Black: The majority of the world's population has either deep brown or black hair. People with black hair are seen as exotic, sultry, tough and mysterious.
Brunette: Those with brown hair are often seen as the good girl/boy. Brown-haired individuals are likely assumed to be responsible, deep, down to earth, witty and professional. Brown hair reflects a more natural look, or that you're not trying too hard.
Red: Only 3 percent of the population has red hair, but redheads are seen for a variety of attributes. Redheads are known to be feisty, hyper, opinionated, hotheaded and wild. They are also seen as either highly attractive or exceedingly homely.
Other hues: Those who dye their hair unnatural colors -- purple, green, blue -- may be seen as trendy, unique, rebellious, daring, unprofessional, or as people who want or need attention.
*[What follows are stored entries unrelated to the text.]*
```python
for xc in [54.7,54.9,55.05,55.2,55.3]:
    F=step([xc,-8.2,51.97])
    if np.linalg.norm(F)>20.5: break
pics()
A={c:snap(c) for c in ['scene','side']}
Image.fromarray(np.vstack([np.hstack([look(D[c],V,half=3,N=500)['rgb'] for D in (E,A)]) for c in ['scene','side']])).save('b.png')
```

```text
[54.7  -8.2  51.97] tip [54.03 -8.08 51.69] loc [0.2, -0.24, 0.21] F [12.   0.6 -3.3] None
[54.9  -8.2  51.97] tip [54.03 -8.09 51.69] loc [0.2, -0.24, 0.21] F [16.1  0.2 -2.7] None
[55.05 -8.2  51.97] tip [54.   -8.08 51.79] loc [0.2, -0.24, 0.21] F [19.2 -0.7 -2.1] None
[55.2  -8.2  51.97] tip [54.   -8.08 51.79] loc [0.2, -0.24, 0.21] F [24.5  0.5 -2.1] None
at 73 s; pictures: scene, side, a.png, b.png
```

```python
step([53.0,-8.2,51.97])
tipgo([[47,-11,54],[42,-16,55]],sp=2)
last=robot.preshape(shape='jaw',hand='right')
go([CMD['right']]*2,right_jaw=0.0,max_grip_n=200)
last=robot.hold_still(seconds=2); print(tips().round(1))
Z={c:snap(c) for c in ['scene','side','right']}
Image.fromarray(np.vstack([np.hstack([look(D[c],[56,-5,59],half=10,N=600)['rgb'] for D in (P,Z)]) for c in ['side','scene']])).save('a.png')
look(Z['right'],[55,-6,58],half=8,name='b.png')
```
Long hair: For girls, well-kept long hair reflects confidence and femininity. It is seen as pretty and flirty. Unkempt long hair can reflect shyness, insecurity and laziness. For guys, long hair can be seen as rebellious or nonconformist.
Medium hair: For girls, medium hair says classy, strong and powerful. For guys, rebellious, trendy, stubborn and boyish.
Short hair: For girls and guys, short hair signifies intelligence, honesty and sophistication. For girls it is seen as trendy, mature and independent.
Straight hair: Polished and professional.
Wavy/curly hair: Playful, warm, carefree, flirtatious, young.